We analyze our liability on at least a quarterly basis and accrue for litigation loss contingencies when they are probable and estimable. During the second quarter 2010, we recorded a provision related to this case which is reflected in Other liabilities. The Company is unable to reasonably estimate the amount or realistic range of reasonably possible losses above its recorded liability, if any, that might result if the outcome of this matter is unfavorable. Based on present information, the Company believes that its ultimate liability, if any, arising from this proceeding would not have a material adverse effect on our financial condition, results of operations or liquidity. Due to the unpredictability regarding the litigation process and the ongoing settlement discussions, such claims, if ultimately resolved against us, could potentially have a material impact on our cash flows or results of operations in a particular period. An adverse outcome could also potentially affect our ability to sell one or more flavor products to the extent the Court ultimately issued an injunction related to the patents. Although settlement discussions are ongoing, the Company disputes the allegations of wrongdoing, believes it has meritorious defenses and is vigorously defending all claims.

Environmental

Over the past approximately 20 years, various federal and state authorities and private parties have claimed that we are a Potentially Responsible Party ("PRP") as a generator of waste materials for alleged pollution at a number of waste sites operated by third parties located principally in New Jersey and have sought to recover costs incurred and to be incurred to clean up the sites.

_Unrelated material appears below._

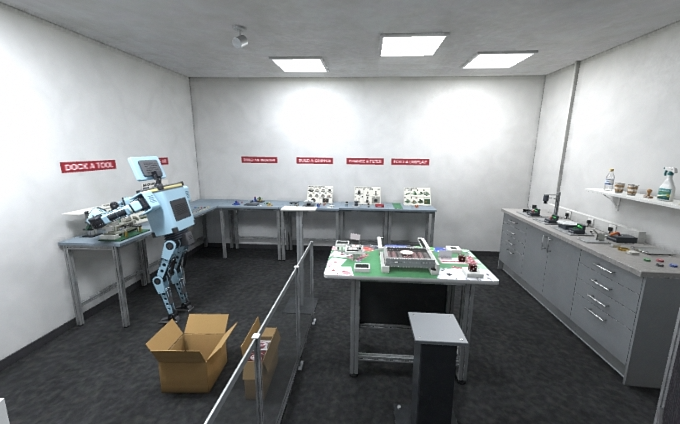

We have been identified as a PRP at ten facilities operated by third parties at which investigation and/or remediation activities may be ongoing. We analyze our liability on a regular basis and accrue for environmental liabilities when they are probable and estimable. At September 30, 2011, we estimated our share of the total future costs for these sites to be less than $5 million and we have provided for such future costs based on our best estimate of our share of future costs.

While joint and several liability is authorized under federal and state environmental laws, we believe that the amounts we have paid and anticipate paying in the future for clean-up costs and damages at all sites are not and will not have a material adverse effect on our financial condition, results of operations or liquidity. Our assessment is based upon, among other things, the involvement of other PRP's at most sites, the status of the proceedings, including various settlement agreements and consent decrees, the extended time period over which payments will likely be made and an agreement reached in July 1994 with three of our liability insurers pursuant to which defense costs and indemnity amounts payable by us in respect of the sites will be shared by the insurers up to an agreed amount. There can be no assurance, however, that future events will not require us to materially increase the amounts we anticipate paying for clean-up costs and damages at these sites.

 

Other Contingencies

We have several tax audits and/or litigation in process and of these, the most significant is related to ongoing tax assessments and uncertain tax positions within our European operations. See Note 7. Income Taxes for further information.

In addition to the matters above, we are a party to other claims or litigation arising in the ordinary course of business. We do not expect the outcome of these cases, singly or in the aggregate, to have a material adverse effect on our financial condition, results of operations or liquidity.